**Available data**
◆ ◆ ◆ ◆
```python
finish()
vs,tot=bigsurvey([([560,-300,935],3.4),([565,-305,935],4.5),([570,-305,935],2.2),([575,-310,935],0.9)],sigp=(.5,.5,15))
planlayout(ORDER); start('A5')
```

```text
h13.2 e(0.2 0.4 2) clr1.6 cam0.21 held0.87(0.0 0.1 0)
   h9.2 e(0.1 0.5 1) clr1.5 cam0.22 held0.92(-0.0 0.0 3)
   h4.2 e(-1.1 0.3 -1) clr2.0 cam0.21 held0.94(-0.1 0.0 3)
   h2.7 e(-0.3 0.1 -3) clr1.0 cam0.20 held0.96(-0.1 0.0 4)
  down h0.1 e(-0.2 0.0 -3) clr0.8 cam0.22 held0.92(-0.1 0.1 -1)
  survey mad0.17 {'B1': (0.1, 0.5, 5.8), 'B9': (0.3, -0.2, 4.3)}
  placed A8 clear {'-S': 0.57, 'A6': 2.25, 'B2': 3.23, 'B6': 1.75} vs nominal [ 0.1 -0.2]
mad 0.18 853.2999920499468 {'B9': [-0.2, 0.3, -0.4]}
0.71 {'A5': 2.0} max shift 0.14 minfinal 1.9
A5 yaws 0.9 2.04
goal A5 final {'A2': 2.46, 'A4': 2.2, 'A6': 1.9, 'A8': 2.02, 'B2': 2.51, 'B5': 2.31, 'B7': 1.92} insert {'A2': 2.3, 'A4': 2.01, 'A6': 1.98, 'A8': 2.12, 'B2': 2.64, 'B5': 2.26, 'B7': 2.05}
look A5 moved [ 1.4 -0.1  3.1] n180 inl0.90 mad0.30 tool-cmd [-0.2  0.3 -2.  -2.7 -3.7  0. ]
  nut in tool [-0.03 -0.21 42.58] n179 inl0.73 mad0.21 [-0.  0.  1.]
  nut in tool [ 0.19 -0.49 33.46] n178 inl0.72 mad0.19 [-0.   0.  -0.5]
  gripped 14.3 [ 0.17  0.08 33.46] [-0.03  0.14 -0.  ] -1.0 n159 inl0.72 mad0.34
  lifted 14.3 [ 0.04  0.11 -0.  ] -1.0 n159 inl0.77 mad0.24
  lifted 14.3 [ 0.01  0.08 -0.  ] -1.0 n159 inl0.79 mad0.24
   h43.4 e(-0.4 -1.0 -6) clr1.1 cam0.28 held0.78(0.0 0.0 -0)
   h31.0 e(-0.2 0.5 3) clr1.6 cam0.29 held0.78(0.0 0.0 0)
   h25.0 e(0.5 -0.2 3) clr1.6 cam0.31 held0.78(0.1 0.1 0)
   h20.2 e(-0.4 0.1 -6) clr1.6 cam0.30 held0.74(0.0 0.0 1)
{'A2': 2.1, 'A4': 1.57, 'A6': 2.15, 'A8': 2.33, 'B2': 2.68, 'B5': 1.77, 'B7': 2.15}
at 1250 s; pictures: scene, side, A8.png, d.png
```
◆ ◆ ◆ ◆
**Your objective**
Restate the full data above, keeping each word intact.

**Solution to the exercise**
```python
finish()
vs,tot=bigsurvey([([560,-300,935],3.4),([565,-305,935],4.5),([570,-305,935],2.2),([575,-310,935],0.9)],sigp=(.5,.5,15))
planlayout(ORDER); start('A5')
```

```text
h13.2 e(0.2 0.4 2) clr1.6 cam0.21 held0.87(0.0 0.1 0)
   h9.2 e(0.1 0.5 1) clr1.5 cam0.22 held0.92(-0.0 0.0 3)
   h4.2 e(-1.1 0.3 -1) clr2.0 cam0.21 held0.94(-0.1 0.0 3)
   h2.7 e(-0.3 0.1 -3) clr1.0 cam0.20 held0.96(-0.1 0.0 4)
  down h0.1 e(-0.2 0.0 -3) clr0.8 cam0.22 held0.92(-0.1 0.1 -1)
  survey mad0.17 {'B1': (0.1, 0.5, 5.8), 'B9': (0.3, -0.2, 4.3)}
  placed A8 clear {'-S': 0.57, 'A6': 2.25, 'B2': 3.23, 'B6': 1.75} vs nominal [ 0.1 -0.2]
mad 0.18 853.2999920499468 {'B9': [-0.2, 0.3, -0.4]}
0.71 {'A5': 2.0} max shift 0.14 minfinal 1.9
A5 yaws 0.9 2.04
goal A5 final {'A2': 2.46, 'A4': 2.2, 'A6': 1.9, 'A8': 2.02, 'B2': 2.51, 'B5': 2.31, 'B7': 1.92} insert {'A2': 2.3, 'A4': 2.01, 'A6': 1.98, 'A8': 2.12, 'B2': 2.64, 'B5': 2.26, 'B7': 2.05}
look A5 moved [ 1.4 -0.1  3.1] n180 inl0.90 mad0.30 tool-cmd [-0.2  0.3 -2.  -2.7 -3.7  0. ]
  nut in tool [-0.03 -0.21 42.58] n179 inl0.73 mad0.21 [-0.  0.  1.]
  nut in tool [ 0.19 -0.49 33.46] n178 inl0.72 mad0.19 [-0.   0.  -0.5]
  gripped 14.3 [ 0.17  0.08 33.46] [-0.03  0.14 -0.  ] -1.0 n159 inl0.72 mad0.34
  lifted 14.3 [ 0.04  0.11 -0.  ] -1.0 n159 inl0.77 mad0.24
  lifted 14.3 [ 0.01  0.08 -0.  ] -1.0 n159 inl0.79 mad0.24
   h43.4 e(-0.4 -1.0 -6) clr1.1 cam0.28 held0.78(0.0 0.0 -0)
   h31.0 e(-0.2 0.5 3) clr1.6 cam0.29 held0.78(0.0 0.0 0)
   h25.0 e(0.5 -0.2 3) clr1.6 cam0.31 held0.78(0.1 0.1 0)
   h20.2 e(-0.4 0.1 -6) clr1.6 cam0.30 held0.74(0.0 0.0 1)
{'A2': 2.1, 'A4': 1.57, 'A6': 2.15, 'A8': 2.33, 'B2': 2.68, 'B5': 1.77, 'B7': 2.15}
at 1250 s; pictures: scene, side, A8.png, d.png
```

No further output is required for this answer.